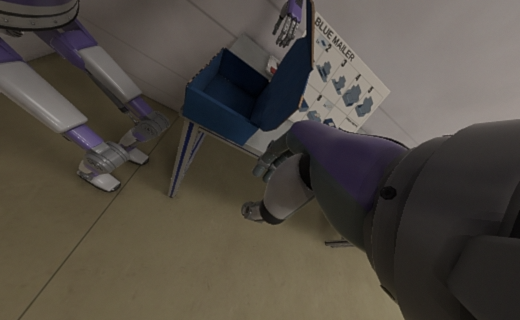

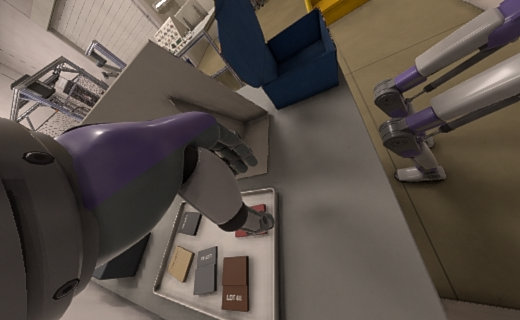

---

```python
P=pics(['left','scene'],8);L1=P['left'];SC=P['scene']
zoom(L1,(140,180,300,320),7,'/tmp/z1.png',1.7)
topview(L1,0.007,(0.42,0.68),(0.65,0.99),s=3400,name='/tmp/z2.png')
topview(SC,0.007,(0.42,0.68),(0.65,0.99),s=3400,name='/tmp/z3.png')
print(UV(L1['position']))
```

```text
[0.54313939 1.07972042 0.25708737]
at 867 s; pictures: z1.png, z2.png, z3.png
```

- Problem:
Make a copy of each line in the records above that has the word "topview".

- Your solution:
topview(L1,0.007,(0.42,0.68),(0.65,0.99),s=3400,name='/tmp/z2.png')
topview(SC,0.007,(0.42,0.68),(0.65,0.99),s=3400,name='/tmp/z3.png')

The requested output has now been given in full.